Cluny Abbey was the largest and most influential of the monasteries in France, both in doctrine and in architecture. The Abbot Hugues de Cluny (1049–1109) decided to reconstruct and enlarge the original Abbey, including the Abbatiale, or Abbey church. The new Abbatiale was completed in 1130. The new church was 187 meters long, and designed to accommodate two hundred and fifty monks. It contained a double transept, an avant-nave on the west, and on the east a chevet with a deambulatoire passage which gave access to five radiating chapels. The nave itself was immense, covered with a vaulted ceiling 10.85 meters wide and 25 meters high. The elevation of the nave had three levels; the windows on the upper levels brought light into the interior.
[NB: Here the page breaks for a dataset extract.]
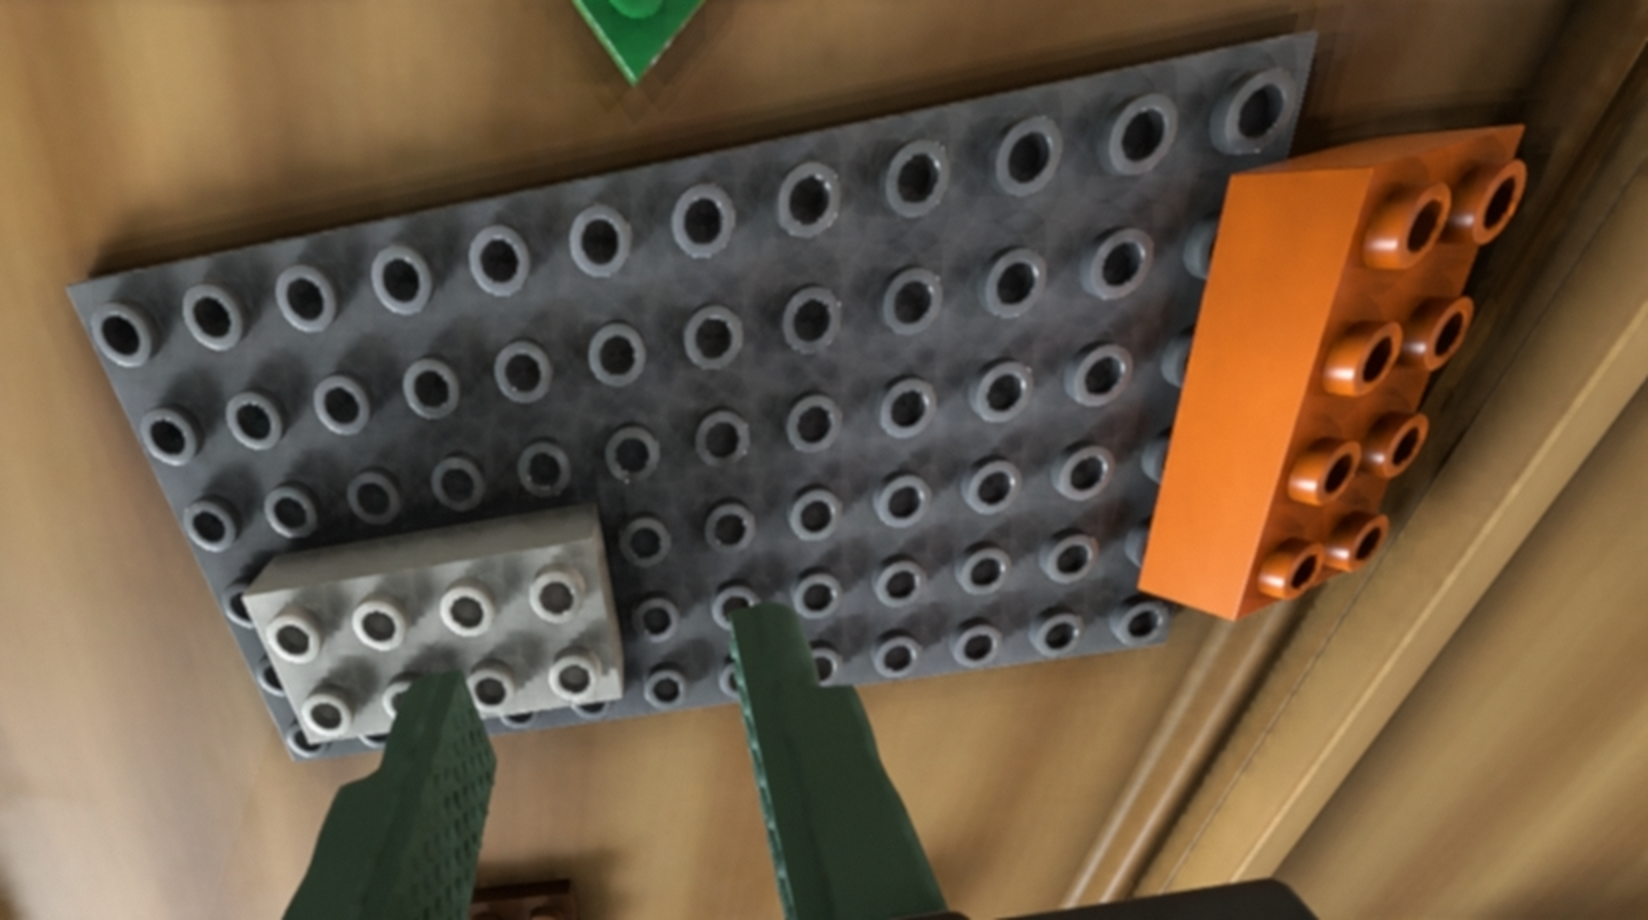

It was crowned by five towers, the largest over the crossing of grand transept, two on either side of the entrance to the avant-nave, and two on the arms of the transept. Its gigantic proportions were not surpassed until the reconstruction of Saint Peter's Basilica in Rome in the 16th century.

Cluny Abbey was almost entirely destroyed during and after the French Revolution; the stones were reused in buildings across the region. The only remaining structures are the two towers of the avant-nave, and the bell tower on the south wing of the grand transept. Eight percent of the original structure remains today.

Cluny Abbey as it appeared in the 12th century (1080–1810)
Benedictine Abbey of Saint-Vigor de Cerisy (1080–1085)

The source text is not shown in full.